Чтобы хоть как-то развлечь себя во время муторного спуска, я мысленно пытаюсь представить «Cara al mar» в разрезе. Понятно, что винтовая лестница, ведущая вниз, является антиподом винтовой лестницы, ведущей вверх. Верхняя лестница заканчивалась вполне понятной площадкой с механизмами, ответственными за работу гигантского прожектора. Вот только видела ли я свет от этого прожектора в ночи?
Кажется — нет.
«Cara al mar» — бездействующий, ленивый маяк. Декорация. Такая же, как и все эти дома «глупыша Диего», «…где зацвел мирт» и «…где никогда не жили кошки». Кошки живут везде, и миртовые деревья цветут везде, где бы ни находились.
Все здесь — декорация. Все.
Спуск заканчивается небольшим уютным гротом, выложенным толстыми, почерневшими от времени дубовыми досками. Кое-где дерево прогнило, и можно рассмотреть, что находится под ним: скальная порода, зазубренные острые плавники камней, покрытые морским мхом. Низкие, сочащиеся водой своды грота могут подействовать угнетающе, если… Если не видеть перед собой разлом в скале, за которым — открытое море.
Я вижу открытое море, о, да!..
И еще — лодку с мотором, стоящую на приколе у импровизированной пристани. Лодка привязана толстенным канатом к кнехтам, а на корме черной краской выведено название:
«Upon Reflection» — «над отражением» или — как вариант — «над гладью». Я… Я сама придумала его, в дневниковых файлах есть запись об этом, я помню точно. Как помню, что «Upon Reflection» представлялась мне яхтой с большим удельным весом красного дерева. Очень и очень романтичной. В спартанской лодке из грота нет никакого намека на романтику, но это не должно успокаивать. Что первично — мои собственные фантазии или реальность?
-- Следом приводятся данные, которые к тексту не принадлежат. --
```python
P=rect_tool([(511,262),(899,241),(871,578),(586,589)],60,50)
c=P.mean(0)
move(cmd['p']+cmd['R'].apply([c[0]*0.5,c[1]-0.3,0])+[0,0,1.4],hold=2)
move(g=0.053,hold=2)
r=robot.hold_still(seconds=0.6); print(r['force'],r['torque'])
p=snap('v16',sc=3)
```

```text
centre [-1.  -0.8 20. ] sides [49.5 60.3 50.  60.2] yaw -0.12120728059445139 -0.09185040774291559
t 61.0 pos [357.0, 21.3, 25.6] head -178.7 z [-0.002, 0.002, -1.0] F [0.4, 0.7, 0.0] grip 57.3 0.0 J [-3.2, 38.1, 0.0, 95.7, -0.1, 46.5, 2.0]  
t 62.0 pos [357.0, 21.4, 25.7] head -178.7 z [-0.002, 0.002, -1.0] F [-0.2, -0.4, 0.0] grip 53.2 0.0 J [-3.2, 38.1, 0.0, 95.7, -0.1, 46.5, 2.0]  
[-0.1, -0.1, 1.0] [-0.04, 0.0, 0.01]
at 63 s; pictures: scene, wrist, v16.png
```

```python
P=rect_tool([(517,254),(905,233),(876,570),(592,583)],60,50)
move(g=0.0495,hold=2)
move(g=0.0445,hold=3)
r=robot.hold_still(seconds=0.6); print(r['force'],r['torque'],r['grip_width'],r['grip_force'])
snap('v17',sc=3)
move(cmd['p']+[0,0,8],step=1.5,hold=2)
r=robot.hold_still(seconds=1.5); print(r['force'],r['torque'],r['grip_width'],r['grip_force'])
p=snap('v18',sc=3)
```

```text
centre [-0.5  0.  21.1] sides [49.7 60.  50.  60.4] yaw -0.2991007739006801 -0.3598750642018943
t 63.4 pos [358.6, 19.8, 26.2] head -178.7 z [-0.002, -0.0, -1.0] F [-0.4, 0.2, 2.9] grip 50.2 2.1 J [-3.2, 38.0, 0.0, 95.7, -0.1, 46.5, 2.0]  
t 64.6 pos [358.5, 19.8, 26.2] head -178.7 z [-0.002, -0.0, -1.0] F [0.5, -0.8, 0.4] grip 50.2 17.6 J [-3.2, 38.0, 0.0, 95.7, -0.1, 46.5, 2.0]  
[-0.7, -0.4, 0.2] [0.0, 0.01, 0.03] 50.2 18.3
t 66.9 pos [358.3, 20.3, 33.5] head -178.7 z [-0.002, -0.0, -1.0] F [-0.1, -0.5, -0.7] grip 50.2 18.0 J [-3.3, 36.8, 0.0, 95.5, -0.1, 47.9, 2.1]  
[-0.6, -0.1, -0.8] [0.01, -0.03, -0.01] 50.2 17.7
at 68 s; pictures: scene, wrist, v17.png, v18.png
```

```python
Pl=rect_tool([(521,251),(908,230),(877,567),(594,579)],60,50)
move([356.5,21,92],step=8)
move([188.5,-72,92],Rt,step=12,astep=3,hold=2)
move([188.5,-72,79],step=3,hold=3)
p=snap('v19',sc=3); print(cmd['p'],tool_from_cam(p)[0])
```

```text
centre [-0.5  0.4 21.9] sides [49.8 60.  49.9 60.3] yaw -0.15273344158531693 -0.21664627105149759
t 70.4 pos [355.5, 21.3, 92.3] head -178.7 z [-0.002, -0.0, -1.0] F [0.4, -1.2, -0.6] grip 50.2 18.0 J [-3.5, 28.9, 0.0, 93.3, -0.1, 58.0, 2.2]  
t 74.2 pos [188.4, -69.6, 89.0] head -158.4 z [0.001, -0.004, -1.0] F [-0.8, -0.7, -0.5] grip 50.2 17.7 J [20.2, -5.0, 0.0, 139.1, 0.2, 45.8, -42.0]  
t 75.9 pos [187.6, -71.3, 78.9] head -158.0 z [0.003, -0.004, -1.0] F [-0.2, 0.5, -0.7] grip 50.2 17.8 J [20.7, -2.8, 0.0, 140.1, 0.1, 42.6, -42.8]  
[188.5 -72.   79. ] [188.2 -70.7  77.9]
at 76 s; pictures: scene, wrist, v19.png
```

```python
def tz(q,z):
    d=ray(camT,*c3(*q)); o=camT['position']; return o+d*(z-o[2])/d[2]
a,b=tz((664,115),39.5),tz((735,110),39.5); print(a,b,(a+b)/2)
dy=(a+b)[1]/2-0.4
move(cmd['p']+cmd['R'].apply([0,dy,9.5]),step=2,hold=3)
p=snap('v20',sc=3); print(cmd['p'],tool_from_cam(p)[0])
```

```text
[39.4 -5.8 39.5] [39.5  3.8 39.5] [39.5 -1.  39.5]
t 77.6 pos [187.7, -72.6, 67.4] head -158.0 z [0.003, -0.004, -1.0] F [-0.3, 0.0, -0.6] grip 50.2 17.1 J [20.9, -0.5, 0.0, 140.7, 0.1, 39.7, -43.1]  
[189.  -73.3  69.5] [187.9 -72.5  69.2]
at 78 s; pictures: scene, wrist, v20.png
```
А если бы я назвала ее в своем дневнике как-то по-другому — какое бы название украшало тогда корму? А если бы утвердилась в самой первой мысли («Upon Reflection» — маленький рыбный ресторанчик на побережье) — то увидела бы здесь не лодку, а столики с бумажными скатертями?..
Хорошо все же, что я остановилась на том, что плавает, а не на том, что можно сунуть в рот и после промокнуть губы салфеткой…
Нет, совсем нехорошо.
Я не могу отвести взгляда от черных букв. Впрочем, не таких уж черных: кое-где краска уже выцвела, кое-где облупилась, тлетворное влияние морской воды налицо. Надпись сделана на лодке не вчера и не позавчера, это ясно. Она сделана задолго до того, как мне пришла в голову сказочка о ветшающей яхте, — и что же тогда первично?..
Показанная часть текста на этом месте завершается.